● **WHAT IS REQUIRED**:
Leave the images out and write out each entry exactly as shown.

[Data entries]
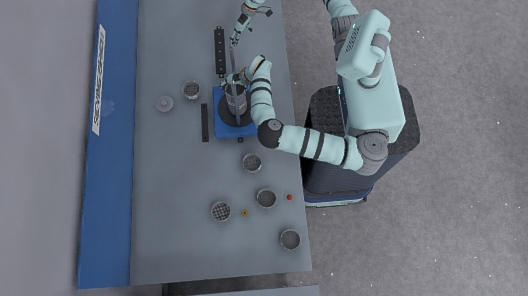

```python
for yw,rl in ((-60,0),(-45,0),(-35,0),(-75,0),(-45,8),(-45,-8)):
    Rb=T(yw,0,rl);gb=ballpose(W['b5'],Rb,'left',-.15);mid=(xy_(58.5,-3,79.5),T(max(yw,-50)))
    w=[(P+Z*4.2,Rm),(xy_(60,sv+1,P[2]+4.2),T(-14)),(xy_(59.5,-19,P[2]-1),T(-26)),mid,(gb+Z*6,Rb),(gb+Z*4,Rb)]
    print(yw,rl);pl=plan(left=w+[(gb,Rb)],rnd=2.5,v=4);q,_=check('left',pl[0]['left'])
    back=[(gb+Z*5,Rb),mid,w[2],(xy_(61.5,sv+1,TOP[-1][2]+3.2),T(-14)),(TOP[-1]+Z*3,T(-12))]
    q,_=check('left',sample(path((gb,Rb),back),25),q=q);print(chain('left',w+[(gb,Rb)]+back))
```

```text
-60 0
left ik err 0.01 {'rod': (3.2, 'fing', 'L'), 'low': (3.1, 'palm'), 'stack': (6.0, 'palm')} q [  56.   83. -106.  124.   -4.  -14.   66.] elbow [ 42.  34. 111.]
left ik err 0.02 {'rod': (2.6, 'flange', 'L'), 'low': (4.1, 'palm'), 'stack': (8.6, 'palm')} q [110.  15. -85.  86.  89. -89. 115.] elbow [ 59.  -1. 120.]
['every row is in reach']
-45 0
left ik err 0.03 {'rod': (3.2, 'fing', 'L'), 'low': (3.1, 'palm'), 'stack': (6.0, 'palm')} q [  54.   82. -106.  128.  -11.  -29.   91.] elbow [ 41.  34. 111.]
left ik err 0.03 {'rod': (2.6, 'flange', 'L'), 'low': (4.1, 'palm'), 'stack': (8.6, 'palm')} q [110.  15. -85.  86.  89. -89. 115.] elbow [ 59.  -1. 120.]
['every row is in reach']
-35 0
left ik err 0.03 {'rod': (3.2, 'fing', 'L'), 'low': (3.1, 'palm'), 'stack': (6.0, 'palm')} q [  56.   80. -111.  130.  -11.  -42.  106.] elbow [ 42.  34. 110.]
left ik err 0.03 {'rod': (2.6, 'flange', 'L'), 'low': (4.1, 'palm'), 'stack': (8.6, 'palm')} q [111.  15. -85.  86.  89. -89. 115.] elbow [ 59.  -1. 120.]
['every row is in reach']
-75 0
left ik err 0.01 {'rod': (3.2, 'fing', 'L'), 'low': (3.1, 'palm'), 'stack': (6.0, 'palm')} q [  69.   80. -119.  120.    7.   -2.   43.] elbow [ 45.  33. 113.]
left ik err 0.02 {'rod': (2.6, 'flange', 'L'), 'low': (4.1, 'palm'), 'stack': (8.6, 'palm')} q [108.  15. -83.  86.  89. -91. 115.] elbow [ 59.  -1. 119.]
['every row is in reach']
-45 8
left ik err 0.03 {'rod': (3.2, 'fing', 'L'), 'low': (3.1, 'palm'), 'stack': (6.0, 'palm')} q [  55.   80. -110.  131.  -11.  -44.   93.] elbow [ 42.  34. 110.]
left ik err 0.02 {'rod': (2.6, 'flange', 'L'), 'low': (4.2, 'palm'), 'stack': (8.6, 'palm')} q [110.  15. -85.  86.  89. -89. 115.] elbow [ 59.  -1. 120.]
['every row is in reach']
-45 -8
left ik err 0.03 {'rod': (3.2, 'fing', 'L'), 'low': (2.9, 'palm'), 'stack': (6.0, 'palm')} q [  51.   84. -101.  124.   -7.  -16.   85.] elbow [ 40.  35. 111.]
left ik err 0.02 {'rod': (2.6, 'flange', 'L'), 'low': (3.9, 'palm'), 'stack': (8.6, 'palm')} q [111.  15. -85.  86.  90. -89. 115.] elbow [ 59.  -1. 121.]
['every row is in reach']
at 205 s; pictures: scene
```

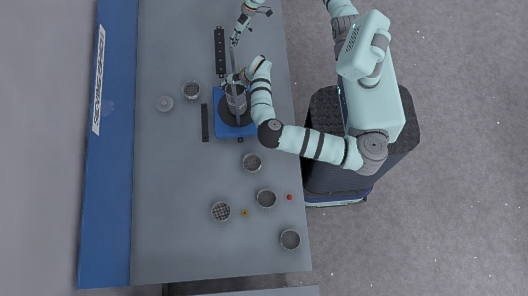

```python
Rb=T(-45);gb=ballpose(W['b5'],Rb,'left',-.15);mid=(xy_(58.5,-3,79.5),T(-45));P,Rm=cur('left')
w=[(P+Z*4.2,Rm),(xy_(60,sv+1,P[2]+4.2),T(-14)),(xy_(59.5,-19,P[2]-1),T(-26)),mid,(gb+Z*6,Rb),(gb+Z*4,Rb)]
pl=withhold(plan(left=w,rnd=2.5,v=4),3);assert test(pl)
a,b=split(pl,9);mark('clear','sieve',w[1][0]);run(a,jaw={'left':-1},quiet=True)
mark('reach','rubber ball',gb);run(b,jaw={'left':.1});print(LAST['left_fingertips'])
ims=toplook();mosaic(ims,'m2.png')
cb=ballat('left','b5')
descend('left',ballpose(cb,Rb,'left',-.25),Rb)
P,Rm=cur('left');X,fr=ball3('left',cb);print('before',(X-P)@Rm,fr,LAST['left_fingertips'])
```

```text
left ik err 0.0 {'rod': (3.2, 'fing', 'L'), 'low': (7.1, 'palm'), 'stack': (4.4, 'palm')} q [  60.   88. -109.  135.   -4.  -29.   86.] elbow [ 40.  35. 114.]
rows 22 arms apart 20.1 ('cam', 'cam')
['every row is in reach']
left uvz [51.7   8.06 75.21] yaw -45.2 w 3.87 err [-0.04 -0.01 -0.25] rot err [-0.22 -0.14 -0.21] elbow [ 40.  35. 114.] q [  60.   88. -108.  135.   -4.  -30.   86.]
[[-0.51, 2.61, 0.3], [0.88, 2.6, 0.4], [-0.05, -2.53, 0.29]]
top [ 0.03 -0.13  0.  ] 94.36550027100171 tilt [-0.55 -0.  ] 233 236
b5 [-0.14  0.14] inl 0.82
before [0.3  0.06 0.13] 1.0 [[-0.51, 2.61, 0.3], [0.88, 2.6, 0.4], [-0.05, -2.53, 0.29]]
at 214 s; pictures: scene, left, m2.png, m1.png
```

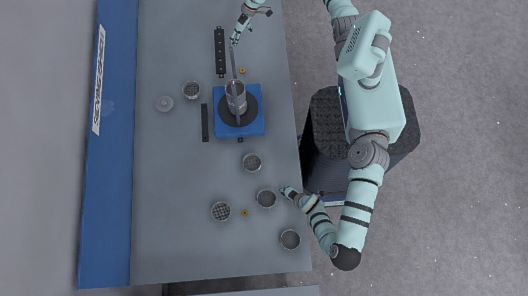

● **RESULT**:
```python
for yw,rl in ((-60,0),(-45,0),(-35,0),(-75,0),(-45,8),(-45,-8)):
    Rb=T(yw,0,rl);gb=ballpose(W['b5'],Rb,'left',-.15);mid=(xy_(58.5,-3,79.5),T(max(yw,-50)))
    w=[(P+Z*4.2,Rm),(xy_(60,sv+1,P[2]+4.2),T(-14)),(xy_(59.5,-19,P[2]-1),T(-26)),mid,(gb+Z*6,Rb),(gb+Z*4,Rb)]
    print(yw,rl);pl=plan(left=w+[(gb,Rb)],rnd=2.5,v=4);q,_=check('left',pl[0]['left'])
    back=[(gb+Z*5,Rb),mid,w[2],(xy_(61.5,sv+1,TOP[-1][2]+3.2),T(-14)),(TOP[-1]+Z*3,T(-12))]
    q,_=check('left',sample(path((gb,Rb),back),25),q=q);print(chain('left',w+[(gb,Rb)]+back))
```

```text
-60 0
left ik err 0.01 {'rod': (3.2, 'fing', 'L'), 'low': (3.1, 'palm'), 'stack': (6.0, 'palm')} q [  56.   83. -106.  124.   -4.  -14.   66.] elbow [ 42.  34. 111.]
left ik err 0.02 {'rod': (2.6, 'flange', 'L'), 'low': (4.1, 'palm'), 'stack': (8.6, 'palm')} q [110.  15. -85.  86.  89. -89. 115.] elbow [ 59.  -1. 120.]
['every row is in reach']
-45 0
left ik err 0.03 {'rod': (3.2, 'fing', 'L'), 'low': (3.1, 'palm'), 'stack': (6.0, 'palm')} q [  54.   82. -106.  128.  -11.  -29.   91.] elbow [ 41.  34. 111.]
left ik err 0.03 {'rod': (2.6, 'flange', 'L'), 'low': (4.1, 'palm'), 'stack': (8.6, 'palm')} q [110.  15. -85.  86.  89. -89. 115.] elbow [ 59.  -1. 120.]
['every row is in reach']
-35 0
left ik err 0.03 {'rod': (3.2, 'fing', 'L'), 'low': (3.1, 'palm'), 'stack': (6.0, 'palm')} q [  56.   80. -111.  130.  -11.  -42.  106.] elbow [ 42.  34. 110.]
left ik err 0.03 {'rod': (2.6, 'flange', 'L'), 'low': (4.1, 'palm'), 'stack': (8.6, 'palm')} q [111.  15. -85.  86.  89. -89. 115.] elbow [ 59.  -1. 120.]
['every row is in reach']
-75 0
left ik err 0.01 {'rod': (3.2, 'fing', 'L'), 'low': (3.1, 'palm'), 'stack': (6.0, 'palm')} q [  69.   80. -119.  120.    7.   -2.   43.] elbow [ 45.  33. 113.]
left ik err 0.02 {'rod': (2.6, 'flange', 'L'), 'low': (4.1, 'palm'), 'stack': (8.6, 'palm')} q [108.  15. -83.  86.  89. -91. 115.] elbow [ 59.  -1. 119.]
['every row is in reach']
-45 8
left ik err 0.03 {'rod': (3.2, 'fing', 'L'), 'low': (3.1, 'palm'), 'stack': (6.0, 'palm')} q [  55.   80. -110.  131.  -11.  -44.   93.] elbow [ 42.  34. 110.]
left ik err 0.02 {'rod': (2.6, 'flange', 'L'), 'low': (4.2, 'palm'), 'stack': (8.6, 'palm')} q [110.  15. -85.  86.  89. -89. 115.] elbow [ 59.  -1. 120.]
['every row is in reach']
-45 -8
left ik err 0.03 {'rod': (3.2, 'fing', 'L'), 'low': (2.9, 'palm'), 'stack': (6.0, 'palm')} q [  51.   84. -101.  124.   -7.  -16.   85.] elbow [ 40.  35. 111.]
left ik err 0.02 {'rod': (2.6, 'flange', 'L'), 'low': (3.9, 'palm'), 'stack': (8.6, 'palm')} q [111.  15. -85.  86.  90. -89. 115.] elbow [ 59.  -1. 121.]
['every row is in reach']
at 205 s; pictures: scene
```


```python
Rb=T(-45);gb=ballpose(W['b5'],Rb,'left',-.15);mid=(xy_(58.5,-3,79.5),T(-45));P,Rm=cur('left')
w=[(P+Z*4.2,Rm),(xy_(60,sv+1,P[2]+4.2),T(-14)),(xy_(59.5,-19,P[2]-1),T(-26)),mid,(gb+Z*6,Rb),(gb+Z*4,Rb)]
pl=withhold(plan(left=w,rnd=2.5,v=4),3);assert test(pl)
a,b=split(pl,9);mark('clear','sieve',w[1][0]);run(a,jaw={'left':-1},quiet=True)
mark('reach','rubber ball',gb);run(b,jaw={'left':.1});print(LAST['left_fingertips'])
ims=toplook();mosaic(ims,'m2.png')
cb=ballat('left','b5')
descend('left',ballpose(cb,Rb,'left',-.25),Rb)
P,Rm=cur('left');X,fr=ball3('left',cb);print('before',(X-P)@Rm,fr,LAST['left_fingertips'])
```

```text
left ik err 0.0 {'rod': (3.2, 'fing', 'L'), 'low': (7.1, 'palm'), 'stack': (4.4, 'palm')} q [  60.   88. -109.  135.   -4.  -29.   86.] elbow [ 40.  35. 114.]
rows 22 arms apart 20.1 ('cam', 'cam')
['every row is in reach']
left uvz [51.7   8.06 75.21] yaw -45.2 w 3.87 err [-0.04 -0.01 -0.25] rot err [-0.22 -0.14 -0.21] elbow [ 40.  35. 114.] q [  60.   88. -108.  135.   -4.  -30.   86.]
[[-0.51, 2.61, 0.3], [0.88, 2.6, 0.4], [-0.05, -2.53, 0.29]]
top [ 0.03 -0.13  0.  ] 94.36550027100171 tilt [-0.55 -0.  ] 233 236
b5 [-0.14  0.14] inl 0.82
before [0.3  0.06 0.13] 1.0 [[-0.51, 2.61, 0.3], [0.88, 2.6, 0.4], [-0.05, -2.53, 0.29]]
at 214 s; pictures: scene, left, m2.png, m1.png
```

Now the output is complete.